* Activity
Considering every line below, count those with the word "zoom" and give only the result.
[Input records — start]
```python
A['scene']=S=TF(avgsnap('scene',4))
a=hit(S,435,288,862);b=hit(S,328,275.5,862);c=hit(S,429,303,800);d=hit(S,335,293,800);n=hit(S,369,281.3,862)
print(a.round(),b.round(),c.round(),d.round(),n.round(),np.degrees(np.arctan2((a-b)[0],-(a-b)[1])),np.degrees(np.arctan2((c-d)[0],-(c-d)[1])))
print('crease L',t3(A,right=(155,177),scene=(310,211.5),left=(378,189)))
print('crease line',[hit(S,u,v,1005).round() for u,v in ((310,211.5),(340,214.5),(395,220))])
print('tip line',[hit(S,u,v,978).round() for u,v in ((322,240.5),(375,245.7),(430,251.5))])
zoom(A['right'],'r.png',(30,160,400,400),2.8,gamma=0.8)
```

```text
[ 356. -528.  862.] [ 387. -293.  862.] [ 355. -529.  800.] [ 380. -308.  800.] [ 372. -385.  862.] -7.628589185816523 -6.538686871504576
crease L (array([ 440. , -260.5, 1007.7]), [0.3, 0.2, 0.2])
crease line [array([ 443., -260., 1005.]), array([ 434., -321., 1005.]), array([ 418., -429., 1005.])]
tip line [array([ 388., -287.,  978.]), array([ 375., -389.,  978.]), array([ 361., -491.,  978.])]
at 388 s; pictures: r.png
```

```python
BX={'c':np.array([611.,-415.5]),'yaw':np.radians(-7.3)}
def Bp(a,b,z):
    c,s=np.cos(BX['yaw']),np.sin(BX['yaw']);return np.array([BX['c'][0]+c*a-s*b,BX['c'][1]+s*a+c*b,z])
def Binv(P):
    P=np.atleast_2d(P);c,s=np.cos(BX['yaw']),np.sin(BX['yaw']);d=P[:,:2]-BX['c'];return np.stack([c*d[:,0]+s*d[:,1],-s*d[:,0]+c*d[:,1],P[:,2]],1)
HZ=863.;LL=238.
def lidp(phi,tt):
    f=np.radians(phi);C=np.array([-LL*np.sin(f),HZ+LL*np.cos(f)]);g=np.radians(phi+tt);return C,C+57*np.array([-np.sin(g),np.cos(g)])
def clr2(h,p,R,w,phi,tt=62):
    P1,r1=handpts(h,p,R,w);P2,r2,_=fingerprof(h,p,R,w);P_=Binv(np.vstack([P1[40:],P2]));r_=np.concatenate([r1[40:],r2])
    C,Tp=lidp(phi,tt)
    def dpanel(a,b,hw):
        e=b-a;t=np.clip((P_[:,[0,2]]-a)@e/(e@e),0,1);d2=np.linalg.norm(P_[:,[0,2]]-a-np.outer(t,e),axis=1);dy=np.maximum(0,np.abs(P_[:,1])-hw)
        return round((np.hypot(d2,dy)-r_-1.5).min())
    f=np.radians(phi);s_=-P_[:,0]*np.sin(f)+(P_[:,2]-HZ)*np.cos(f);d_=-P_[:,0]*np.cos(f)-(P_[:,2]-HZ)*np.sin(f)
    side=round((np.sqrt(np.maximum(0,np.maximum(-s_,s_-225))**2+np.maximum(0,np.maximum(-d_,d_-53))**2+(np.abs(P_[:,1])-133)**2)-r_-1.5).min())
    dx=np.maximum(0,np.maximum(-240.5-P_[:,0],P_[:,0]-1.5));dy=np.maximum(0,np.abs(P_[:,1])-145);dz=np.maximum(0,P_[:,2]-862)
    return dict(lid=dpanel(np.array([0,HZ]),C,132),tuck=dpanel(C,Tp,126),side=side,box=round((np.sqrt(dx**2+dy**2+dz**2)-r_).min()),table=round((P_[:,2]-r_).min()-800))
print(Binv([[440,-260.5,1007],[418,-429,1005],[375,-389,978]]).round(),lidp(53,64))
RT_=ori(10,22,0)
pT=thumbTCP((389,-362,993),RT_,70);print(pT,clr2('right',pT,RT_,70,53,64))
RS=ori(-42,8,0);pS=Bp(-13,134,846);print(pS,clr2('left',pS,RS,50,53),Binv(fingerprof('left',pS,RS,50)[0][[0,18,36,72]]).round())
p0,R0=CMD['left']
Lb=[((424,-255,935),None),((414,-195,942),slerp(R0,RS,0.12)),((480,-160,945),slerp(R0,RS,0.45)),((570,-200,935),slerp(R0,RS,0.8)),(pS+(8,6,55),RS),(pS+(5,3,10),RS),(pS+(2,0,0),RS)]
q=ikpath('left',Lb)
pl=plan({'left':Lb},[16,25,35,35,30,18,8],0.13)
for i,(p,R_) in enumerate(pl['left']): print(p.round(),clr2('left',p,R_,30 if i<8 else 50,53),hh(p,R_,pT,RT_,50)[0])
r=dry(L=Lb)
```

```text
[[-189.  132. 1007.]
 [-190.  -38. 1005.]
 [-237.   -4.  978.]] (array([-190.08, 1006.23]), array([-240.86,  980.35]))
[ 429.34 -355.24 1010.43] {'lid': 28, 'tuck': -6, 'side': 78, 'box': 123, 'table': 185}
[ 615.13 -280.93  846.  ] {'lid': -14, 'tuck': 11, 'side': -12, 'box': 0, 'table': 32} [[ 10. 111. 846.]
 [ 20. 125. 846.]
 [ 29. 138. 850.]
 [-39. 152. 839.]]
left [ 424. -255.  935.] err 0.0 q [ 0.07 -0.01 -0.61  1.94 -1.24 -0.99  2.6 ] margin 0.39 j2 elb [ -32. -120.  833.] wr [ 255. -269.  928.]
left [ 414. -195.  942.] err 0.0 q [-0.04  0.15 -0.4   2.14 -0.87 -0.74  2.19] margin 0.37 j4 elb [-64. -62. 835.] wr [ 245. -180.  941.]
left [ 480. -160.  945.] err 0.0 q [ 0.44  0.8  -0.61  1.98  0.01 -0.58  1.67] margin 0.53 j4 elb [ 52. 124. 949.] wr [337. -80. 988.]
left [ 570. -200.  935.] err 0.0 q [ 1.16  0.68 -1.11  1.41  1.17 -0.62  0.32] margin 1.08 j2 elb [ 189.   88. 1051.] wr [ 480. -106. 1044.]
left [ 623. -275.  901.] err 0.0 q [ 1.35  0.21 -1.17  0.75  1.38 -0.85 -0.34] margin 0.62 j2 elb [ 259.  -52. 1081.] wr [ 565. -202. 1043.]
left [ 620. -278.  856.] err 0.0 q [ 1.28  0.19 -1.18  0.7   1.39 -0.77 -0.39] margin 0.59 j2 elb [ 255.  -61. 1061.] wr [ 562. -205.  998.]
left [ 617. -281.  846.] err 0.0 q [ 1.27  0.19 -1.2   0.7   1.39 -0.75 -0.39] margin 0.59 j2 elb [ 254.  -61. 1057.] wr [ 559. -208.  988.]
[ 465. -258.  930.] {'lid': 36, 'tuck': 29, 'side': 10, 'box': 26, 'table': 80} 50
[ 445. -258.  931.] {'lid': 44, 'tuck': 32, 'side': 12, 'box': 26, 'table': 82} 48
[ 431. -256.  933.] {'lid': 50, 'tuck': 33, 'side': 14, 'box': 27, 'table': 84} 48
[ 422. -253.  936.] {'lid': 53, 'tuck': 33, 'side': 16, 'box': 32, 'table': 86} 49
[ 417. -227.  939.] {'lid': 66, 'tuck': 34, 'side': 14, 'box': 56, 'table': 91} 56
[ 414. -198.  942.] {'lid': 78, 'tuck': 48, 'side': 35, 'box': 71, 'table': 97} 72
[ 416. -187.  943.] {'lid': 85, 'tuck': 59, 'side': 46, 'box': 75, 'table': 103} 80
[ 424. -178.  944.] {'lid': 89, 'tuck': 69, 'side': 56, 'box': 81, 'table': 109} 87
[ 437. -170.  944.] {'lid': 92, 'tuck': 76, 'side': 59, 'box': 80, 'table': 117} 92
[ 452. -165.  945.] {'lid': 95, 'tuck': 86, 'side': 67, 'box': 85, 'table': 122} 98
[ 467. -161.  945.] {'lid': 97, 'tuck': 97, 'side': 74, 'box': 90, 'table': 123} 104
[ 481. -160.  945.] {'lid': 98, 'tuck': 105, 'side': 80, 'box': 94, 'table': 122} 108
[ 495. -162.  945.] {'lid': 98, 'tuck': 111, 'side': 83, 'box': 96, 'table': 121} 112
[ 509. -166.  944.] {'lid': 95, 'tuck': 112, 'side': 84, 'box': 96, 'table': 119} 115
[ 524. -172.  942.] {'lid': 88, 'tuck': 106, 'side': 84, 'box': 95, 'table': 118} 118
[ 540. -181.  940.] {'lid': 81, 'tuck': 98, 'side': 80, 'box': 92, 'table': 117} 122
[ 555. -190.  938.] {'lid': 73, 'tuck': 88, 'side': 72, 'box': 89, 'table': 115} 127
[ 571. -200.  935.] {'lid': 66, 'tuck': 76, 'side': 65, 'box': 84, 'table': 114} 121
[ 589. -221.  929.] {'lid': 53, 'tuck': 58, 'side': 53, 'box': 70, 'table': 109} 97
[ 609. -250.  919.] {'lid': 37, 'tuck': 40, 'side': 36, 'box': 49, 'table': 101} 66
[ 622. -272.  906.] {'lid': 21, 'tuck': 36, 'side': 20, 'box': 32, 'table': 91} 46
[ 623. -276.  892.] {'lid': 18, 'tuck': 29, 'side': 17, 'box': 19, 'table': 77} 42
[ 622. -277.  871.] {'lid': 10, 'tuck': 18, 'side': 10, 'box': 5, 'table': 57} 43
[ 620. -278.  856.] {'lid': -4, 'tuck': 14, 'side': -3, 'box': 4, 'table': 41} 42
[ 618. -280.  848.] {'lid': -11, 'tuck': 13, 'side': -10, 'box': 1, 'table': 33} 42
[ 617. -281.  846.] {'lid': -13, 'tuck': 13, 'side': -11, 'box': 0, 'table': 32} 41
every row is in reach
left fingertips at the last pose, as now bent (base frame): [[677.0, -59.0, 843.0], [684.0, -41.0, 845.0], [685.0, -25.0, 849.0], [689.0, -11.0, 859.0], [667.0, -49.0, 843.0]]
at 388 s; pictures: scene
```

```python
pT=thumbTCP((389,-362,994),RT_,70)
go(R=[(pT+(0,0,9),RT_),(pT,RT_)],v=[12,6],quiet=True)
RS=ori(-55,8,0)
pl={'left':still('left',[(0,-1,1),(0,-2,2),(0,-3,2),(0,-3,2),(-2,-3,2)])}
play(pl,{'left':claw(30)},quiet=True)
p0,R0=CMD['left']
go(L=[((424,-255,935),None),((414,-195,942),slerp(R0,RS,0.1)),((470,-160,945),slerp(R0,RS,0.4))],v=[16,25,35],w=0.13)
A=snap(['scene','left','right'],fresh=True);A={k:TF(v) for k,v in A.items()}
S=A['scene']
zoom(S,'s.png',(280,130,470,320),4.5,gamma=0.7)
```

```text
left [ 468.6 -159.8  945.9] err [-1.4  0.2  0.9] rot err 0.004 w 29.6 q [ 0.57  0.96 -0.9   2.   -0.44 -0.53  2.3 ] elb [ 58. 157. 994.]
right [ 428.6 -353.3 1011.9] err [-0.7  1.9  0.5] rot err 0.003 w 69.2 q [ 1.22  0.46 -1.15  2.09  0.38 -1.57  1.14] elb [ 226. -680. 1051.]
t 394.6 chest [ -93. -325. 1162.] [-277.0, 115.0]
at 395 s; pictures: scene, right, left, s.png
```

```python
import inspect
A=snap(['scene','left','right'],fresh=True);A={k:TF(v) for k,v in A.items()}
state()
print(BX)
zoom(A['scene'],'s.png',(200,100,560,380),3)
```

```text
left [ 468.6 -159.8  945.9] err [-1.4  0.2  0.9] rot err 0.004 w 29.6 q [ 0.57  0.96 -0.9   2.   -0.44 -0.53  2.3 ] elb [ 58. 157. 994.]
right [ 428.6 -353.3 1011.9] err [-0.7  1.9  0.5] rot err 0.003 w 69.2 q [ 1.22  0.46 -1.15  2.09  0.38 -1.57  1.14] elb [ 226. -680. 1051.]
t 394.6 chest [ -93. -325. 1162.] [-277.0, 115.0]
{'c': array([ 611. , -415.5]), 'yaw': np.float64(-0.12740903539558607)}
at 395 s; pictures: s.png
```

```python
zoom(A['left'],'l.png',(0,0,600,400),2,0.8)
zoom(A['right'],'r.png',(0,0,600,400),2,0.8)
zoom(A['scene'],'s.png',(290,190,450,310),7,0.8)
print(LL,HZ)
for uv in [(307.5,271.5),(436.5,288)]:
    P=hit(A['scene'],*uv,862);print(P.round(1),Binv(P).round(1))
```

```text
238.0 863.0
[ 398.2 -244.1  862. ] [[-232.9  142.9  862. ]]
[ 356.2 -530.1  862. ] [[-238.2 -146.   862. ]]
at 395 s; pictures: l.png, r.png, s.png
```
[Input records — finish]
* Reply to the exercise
6